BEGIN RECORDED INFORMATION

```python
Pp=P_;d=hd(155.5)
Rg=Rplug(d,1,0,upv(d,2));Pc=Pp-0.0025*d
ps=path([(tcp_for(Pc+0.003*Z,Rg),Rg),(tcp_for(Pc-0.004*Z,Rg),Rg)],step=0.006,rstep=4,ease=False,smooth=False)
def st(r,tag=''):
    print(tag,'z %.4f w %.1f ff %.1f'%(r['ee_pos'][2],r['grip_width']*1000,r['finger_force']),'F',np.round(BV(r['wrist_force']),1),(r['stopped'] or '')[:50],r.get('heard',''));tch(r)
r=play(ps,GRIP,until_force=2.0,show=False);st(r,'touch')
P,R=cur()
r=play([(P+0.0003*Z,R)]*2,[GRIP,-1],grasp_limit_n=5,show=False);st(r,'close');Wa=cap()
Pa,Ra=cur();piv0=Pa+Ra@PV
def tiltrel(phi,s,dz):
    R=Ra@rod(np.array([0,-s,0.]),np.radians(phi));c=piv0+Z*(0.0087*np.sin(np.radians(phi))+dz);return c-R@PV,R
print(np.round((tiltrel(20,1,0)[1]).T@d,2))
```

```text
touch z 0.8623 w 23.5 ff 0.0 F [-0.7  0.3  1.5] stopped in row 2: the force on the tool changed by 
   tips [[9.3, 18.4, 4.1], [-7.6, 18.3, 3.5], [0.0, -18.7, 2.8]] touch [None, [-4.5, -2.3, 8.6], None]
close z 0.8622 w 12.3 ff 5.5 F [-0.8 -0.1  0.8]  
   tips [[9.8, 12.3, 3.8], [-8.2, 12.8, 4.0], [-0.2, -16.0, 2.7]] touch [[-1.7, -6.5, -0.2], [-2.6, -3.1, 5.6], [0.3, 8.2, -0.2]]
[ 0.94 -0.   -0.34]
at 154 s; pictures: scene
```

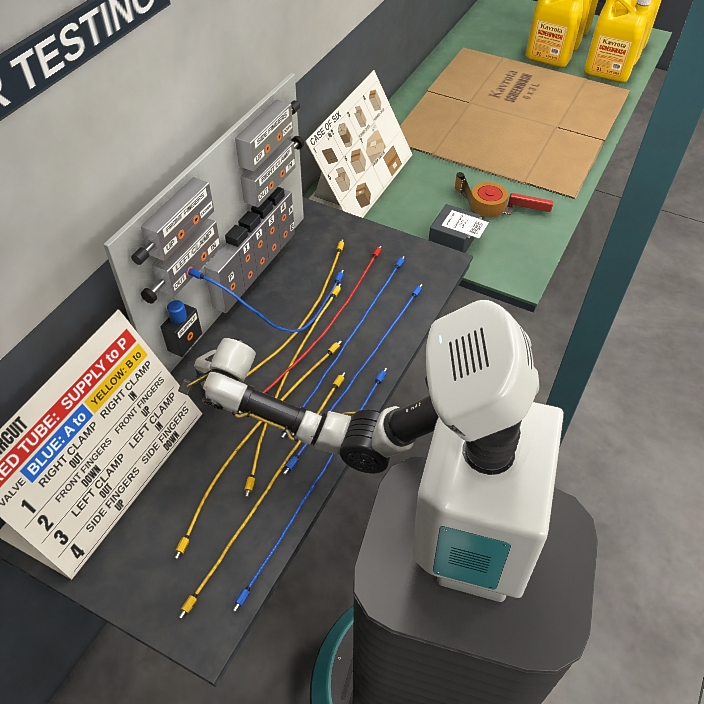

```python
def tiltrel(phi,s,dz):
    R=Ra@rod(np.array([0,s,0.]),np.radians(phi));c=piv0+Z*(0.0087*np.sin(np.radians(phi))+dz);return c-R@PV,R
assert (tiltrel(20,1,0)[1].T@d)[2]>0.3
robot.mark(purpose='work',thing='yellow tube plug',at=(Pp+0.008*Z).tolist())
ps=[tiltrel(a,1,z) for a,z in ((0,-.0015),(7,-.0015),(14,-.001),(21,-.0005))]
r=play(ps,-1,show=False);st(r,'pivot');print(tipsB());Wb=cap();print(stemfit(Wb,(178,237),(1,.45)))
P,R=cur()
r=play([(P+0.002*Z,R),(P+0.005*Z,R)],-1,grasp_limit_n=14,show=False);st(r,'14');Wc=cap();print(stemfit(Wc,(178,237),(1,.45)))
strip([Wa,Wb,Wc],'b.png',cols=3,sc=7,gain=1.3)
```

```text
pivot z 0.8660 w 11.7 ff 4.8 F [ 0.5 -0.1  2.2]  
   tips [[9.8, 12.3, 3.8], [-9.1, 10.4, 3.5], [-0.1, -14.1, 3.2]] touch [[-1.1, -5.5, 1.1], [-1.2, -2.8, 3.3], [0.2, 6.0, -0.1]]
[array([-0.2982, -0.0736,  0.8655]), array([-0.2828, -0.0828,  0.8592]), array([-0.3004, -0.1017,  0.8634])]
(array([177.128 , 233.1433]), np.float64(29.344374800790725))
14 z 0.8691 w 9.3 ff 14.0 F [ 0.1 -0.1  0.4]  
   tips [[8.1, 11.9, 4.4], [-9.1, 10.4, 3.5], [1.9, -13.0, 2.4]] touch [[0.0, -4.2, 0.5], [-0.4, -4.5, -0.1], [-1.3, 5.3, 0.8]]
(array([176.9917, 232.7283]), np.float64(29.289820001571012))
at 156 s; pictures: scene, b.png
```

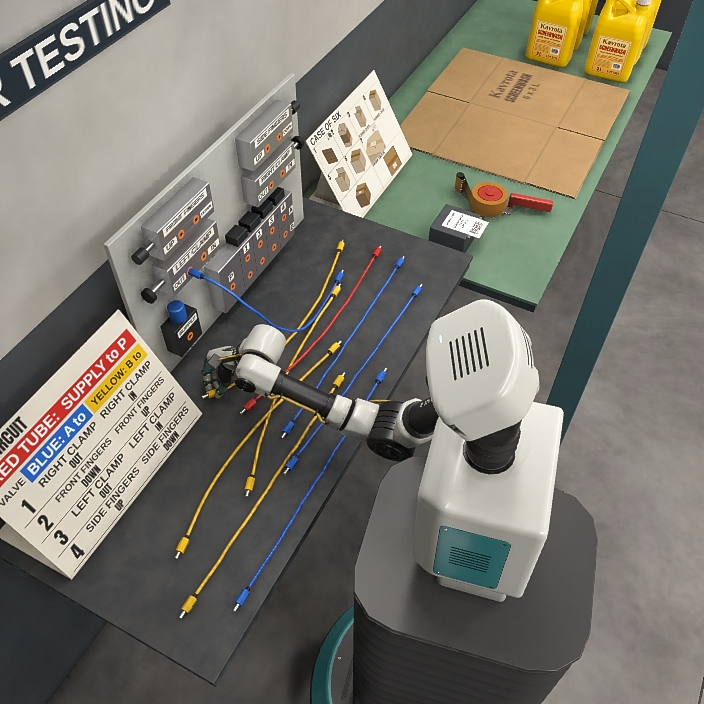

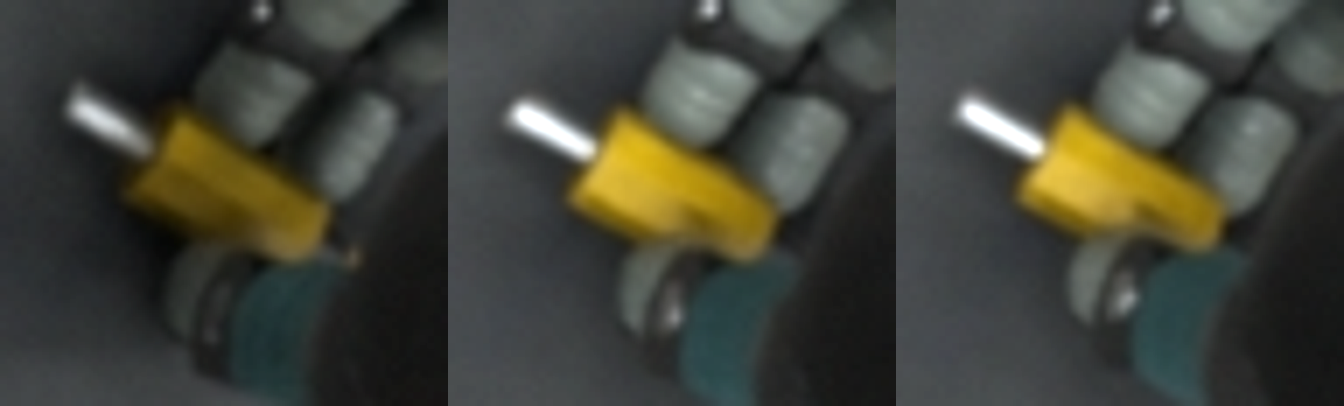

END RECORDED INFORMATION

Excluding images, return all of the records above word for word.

```python
Pp=P_;d=hd(155.5)
Rg=Rplug(d,1,0,upv(d,2));Pc=Pp-0.0025*d
ps=path([(tcp_for(Pc+0.003*Z,Rg),Rg),(tcp_for(Pc-0.004*Z,Rg),Rg)],step=0.006,rstep=4,ease=False,smooth=False)
def st(r,tag=''):
    print(tag,'z %.4f w %.1f ff %.1f'%(r['ee_pos'][2],r['grip_width']*1000,r['finger_force']),'F',np.round(BV(r['wrist_force']),1),(r['stopped'] or '')[:50],r.get('heard',''));tch(r)
r=play(ps,GRIP,until_force=2.0,show=False);st(r,'touch')
P,R=cur()
r=play([(P+0.0003*Z,R)]*2,[GRIP,-1],grasp_limit_n=5,show=False);st(r,'close');Wa=cap()
Pa,Ra=cur();piv0=Pa+Ra@PV
def tiltrel(phi,s,dz):
    R=Ra@rod(np.array([0,-s,0.]),np.radians(phi));c=piv0+Z*(0.0087*np.sin(np.radians(phi))+dz);return c-R@PV,R
print(np.round((tiltrel(20,1,0)[1]).T@d,2))
```

```text
touch z 0.8623 w 23.5 ff 0.0 F [-0.7  0.3  1.5] stopped in row 2: the force on the tool changed by 
   tips [[9.3, 18.4, 4.1], [-7.6, 18.3, 3.5], [0.0, -18.7, 2.8]] touch [None, [-4.5, -2.3, 8.6], None]
close z 0.8622 w 12.3 ff 5.5 F [-0.8 -0.1  0.8]  
   tips [[9.8, 12.3, 3.8], [-8.2, 12.8, 4.0], [-0.2, -16.0, 2.7]] touch [[-1.7, -6.5, -0.2], [-2.6, -3.1, 5.6], [0.3, 8.2, -0.2]]
[ 0.94 -0.   -0.34]
at 154 s; pictures: scene
```


```python
def tiltrel(phi,s,dz):
    R=Ra@rod(np.array([0,s,0.]),np.radians(phi));c=piv0+Z*(0.0087*np.sin(np.radians(phi))+dz);return c-R@PV,R
assert (tiltrel(20,1,0)[1].T@d)[2]>0.3
robot.mark(purpose='work',thing='yellow tube plug',at=(Pp+0.008*Z).tolist())
ps=[tiltrel(a,1,z) for a,z in ((0,-.0015),(7,-.0015),(14,-.001),(21,-.0005))]
r=play(ps,-1,show=False);st(r,'pivot');print(tipsB());Wb=cap();print(stemfit(Wb,(178,237),(1,.45)))
P,R=cur()
r=play([(P+0.002*Z,R),(P+0.005*Z,R)],-1,grasp_limit_n=14,show=False);st(r,'14');Wc=cap();print(stemfit(Wc,(178,237),(1,.45)))
strip([Wa,Wb,Wc],'b.png',cols=3,sc=7,gain=1.3)
```

```text
pivot z 0.8660 w 11.7 ff 4.8 F [ 0.5 -0.1  2.2]  
   tips [[9.8, 12.3, 3.8], [-9.1, 10.4, 3.5], [-0.1, -14.1, 3.2]] touch [[-1.1, -5.5, 1.1], [-1.2, -2.8, 3.3], [0.2, 6.0, -0.1]]
[array([-0.2982, -0.0736,  0.8655]), array([-0.2828, -0.0828,  0.8592]), array([-0.3004, -0.1017,  0.8634])]
(array([177.128 , 233.1433]), np.float64(29.344374800790725))
14 z 0.8691 w 9.3 ff 14.0 F [ 0.1 -0.1  0.4]  
   tips [[8.1, 11.9, 4.4], [-9.1, 10.4, 3.5], [1.9, -13.0, 2.4]] touch [[0.0, -4.2, 0.5], [-0.4, -4.5, -0.1], [-1.3, 5.3, 0.8]]
(array([176.9917, 232.7283]), np.float64(29.289820001571012))
at 156 s; pictures: scene, b.png
```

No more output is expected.